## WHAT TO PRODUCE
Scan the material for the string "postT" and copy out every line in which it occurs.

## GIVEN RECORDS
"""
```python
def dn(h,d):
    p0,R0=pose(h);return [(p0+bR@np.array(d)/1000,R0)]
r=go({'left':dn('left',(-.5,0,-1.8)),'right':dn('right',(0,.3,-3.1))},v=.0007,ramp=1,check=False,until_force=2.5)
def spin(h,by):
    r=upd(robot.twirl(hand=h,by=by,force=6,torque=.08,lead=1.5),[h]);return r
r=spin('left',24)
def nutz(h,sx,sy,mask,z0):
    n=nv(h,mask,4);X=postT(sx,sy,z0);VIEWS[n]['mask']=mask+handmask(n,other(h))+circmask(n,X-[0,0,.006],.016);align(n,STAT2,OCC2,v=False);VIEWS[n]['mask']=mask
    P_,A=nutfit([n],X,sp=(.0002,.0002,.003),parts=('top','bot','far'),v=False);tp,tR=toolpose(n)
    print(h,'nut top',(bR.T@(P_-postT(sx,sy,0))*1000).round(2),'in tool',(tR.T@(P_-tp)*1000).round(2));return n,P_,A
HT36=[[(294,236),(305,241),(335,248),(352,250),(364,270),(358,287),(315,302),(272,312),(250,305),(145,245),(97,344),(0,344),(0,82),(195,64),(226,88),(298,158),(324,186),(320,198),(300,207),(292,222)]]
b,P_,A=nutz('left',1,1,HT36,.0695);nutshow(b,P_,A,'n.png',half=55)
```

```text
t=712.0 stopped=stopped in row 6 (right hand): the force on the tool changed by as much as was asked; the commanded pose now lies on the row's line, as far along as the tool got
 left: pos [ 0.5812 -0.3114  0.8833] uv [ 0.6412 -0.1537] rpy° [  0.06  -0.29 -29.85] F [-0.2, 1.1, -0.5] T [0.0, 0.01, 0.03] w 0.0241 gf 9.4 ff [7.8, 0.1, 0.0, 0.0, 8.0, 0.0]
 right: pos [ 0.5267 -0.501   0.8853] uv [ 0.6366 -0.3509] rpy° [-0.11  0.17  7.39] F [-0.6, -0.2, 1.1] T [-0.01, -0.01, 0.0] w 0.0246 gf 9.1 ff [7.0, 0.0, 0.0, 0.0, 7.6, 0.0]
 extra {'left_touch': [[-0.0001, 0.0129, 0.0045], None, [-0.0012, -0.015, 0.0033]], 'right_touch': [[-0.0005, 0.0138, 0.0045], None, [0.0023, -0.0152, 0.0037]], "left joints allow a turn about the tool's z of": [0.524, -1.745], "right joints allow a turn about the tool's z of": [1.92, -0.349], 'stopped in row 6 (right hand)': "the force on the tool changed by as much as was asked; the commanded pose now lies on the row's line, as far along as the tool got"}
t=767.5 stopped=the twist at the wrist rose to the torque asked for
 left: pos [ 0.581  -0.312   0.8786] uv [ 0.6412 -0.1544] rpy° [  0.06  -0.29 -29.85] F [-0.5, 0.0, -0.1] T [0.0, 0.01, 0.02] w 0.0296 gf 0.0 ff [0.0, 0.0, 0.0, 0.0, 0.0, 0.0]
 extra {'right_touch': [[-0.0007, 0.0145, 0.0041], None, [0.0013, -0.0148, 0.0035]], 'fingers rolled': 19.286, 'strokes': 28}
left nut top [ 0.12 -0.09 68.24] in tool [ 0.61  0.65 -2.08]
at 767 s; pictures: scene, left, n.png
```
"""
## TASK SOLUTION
    n=nv(h,mask,4);X=postT(sx,sy,z0);VIEWS[n]['mask']=mask+handmask(n,other(h))+circmask(n,X-[0,0,.006],.016);align(n,STAT2,OCC2,v=False);VIEWS[n]['mask']=mask
    print(h,'nut top',(bR.T@(P_-postT(sx,sy,0))*1000).round(2),'in tool',(tR.T@(P_-tp)*1000).round(2));return n,P_,A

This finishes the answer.